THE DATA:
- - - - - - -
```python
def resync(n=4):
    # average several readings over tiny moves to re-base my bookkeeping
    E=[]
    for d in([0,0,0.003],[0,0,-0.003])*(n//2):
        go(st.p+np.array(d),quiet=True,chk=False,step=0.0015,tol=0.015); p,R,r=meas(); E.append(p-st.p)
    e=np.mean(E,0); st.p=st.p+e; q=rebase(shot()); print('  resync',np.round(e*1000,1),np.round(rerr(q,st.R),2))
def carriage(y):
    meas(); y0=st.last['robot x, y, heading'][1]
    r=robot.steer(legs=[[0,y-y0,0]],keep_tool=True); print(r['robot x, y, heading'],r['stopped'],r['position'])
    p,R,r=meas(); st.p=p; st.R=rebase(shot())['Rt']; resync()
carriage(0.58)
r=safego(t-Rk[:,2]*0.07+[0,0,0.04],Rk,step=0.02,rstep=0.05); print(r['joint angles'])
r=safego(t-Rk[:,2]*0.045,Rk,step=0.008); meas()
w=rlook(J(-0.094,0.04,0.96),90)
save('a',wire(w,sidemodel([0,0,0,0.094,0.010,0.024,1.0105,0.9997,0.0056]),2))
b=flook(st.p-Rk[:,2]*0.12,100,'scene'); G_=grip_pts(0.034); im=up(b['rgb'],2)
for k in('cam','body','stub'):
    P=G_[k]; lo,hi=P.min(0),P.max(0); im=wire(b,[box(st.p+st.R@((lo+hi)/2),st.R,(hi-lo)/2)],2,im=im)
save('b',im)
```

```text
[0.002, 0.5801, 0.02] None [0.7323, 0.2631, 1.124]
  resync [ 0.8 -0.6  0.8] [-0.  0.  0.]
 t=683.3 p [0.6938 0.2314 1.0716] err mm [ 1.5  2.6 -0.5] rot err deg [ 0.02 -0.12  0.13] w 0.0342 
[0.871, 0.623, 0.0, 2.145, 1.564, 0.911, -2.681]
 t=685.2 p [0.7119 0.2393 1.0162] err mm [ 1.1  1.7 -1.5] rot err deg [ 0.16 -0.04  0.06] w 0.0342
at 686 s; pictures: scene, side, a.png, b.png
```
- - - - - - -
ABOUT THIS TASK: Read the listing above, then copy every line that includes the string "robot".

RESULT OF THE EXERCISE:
    meas(); y0=st.last['robot x, y, heading'][1]
    r=robot.steer(legs=[[0,y-y0,0]],keep_tool=True); print(r['robot x, y, heading'],r['stopped'],r['position'])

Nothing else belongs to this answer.